The level of energy consumption and carbon emissions that can be attributed to the world’s cities is astronomical. It is estimated that cities are responsible for 70% of all carbon emissions and consume more than two-thirds of the world’s energy. Given that an increasing amount of the global population is moving to cities, and it’s clear to see that this is a trend that will get worse before it gets better, unless it is addressed. The new VC fund 2150 recognizes that if the carbon footprint of cities can be reduced, then the knock-on effects will be huge. To this effect, it has launched the fund with $240 million in starting capital and a mission to clean up global cities.
2150 has offices in London, Berlin, and Copenhagen and is aiming to find and fund startups that have the power to make cities more sustainable and resilient and that can improve city planning and the construction industry. The investment strategy around these areas is broad and can include any tech that makes construction more efficient, such as new materials and automation, as well as city infrastructure projects, like micromobility. To begin with, 2150 is looking at investing around 20 companies to the tune of around $5-6 million in Series A funding.

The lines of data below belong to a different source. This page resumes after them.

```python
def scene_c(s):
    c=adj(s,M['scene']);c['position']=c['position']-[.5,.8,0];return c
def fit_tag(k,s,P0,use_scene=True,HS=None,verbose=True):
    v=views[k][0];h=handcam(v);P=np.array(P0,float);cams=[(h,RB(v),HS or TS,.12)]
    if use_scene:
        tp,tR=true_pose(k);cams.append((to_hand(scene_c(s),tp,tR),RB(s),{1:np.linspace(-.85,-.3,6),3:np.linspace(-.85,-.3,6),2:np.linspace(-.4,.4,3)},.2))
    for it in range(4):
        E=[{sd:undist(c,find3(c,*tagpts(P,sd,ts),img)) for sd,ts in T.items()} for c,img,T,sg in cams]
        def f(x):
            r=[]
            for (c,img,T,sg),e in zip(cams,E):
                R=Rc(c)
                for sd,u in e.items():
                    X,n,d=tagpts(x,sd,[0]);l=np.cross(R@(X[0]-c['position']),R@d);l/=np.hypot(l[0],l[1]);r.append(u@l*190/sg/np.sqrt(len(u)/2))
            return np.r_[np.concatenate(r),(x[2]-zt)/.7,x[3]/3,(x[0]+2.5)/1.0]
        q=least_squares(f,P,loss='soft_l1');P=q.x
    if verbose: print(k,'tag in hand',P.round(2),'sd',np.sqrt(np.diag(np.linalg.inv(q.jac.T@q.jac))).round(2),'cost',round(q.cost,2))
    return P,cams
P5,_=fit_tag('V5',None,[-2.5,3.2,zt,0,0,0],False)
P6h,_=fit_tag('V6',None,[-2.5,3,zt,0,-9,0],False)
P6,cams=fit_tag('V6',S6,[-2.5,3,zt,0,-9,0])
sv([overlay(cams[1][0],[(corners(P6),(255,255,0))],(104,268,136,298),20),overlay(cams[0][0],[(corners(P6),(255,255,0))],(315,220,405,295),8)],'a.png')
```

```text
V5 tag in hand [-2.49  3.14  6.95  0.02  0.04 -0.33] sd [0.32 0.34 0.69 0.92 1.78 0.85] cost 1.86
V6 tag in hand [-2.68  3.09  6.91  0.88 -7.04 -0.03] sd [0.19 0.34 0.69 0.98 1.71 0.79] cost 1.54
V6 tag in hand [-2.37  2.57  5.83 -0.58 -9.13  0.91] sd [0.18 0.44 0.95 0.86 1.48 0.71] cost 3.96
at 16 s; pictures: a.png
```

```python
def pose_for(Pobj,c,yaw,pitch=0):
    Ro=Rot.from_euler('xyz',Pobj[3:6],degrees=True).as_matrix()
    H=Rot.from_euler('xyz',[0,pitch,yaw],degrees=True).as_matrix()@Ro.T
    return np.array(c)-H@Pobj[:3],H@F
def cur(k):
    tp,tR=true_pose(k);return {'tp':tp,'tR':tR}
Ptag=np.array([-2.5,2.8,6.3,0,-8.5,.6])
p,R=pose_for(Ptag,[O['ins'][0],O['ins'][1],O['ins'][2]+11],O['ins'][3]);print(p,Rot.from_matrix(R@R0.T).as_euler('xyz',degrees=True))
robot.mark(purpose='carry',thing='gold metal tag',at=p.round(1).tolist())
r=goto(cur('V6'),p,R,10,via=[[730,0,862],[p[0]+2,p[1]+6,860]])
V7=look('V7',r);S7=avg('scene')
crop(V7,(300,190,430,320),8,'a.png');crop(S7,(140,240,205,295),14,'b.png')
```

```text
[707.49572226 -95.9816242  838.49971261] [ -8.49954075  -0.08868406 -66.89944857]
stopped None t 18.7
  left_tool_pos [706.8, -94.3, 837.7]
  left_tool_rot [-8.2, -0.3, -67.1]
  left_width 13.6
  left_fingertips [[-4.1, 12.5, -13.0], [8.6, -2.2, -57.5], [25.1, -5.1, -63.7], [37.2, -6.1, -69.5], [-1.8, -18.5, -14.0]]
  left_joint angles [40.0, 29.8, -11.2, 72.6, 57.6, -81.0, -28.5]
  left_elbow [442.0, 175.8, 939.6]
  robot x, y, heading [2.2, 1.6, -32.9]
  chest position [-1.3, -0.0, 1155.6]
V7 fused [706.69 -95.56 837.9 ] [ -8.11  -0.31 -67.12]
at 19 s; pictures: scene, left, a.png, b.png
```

The funds backers include Denmark’s Green Future Fund and Danish biotech investor Novo Holdings, and it will be overseen by a strong advisory board. Members of the board include renowned architect Bjarke Ingels; Christine Harada, the former chief sustainability office in the Obama administration; and Dr Lynn Loo, the director of Princeton’s Center for Energy and the Environment.
One of the early investments of 2150 is in CarbonCure Technologies, a Canadian company that is working to lower the CO2 footprint of concrete. As an initial investment, CarbonCure Technologies show the 2150 strategy at work — concrete is a major contributor to global CO2 emissions and is the most frequently used material in city construction. A reduction in concrete’s CO2 footprint will have a large measurable impact.
The measurement of impact is also key to the 2150 strategy, with the fund planning to hire an environmental scientist who will be able to make accurate assessments of the CO2 reductions. The fund is also aiming to report on two key metrics when assessing the impact of the fund and its investments — how many millions of tons of waste have been saved, upcycled and recycled, and how much CO2 has been captured, used or mitigated.
By 2050, it is predicted that two-thirds of the world population will be living in cities, making 2150’s fund goal of reducing the carbon footprint of these global centers even more vital.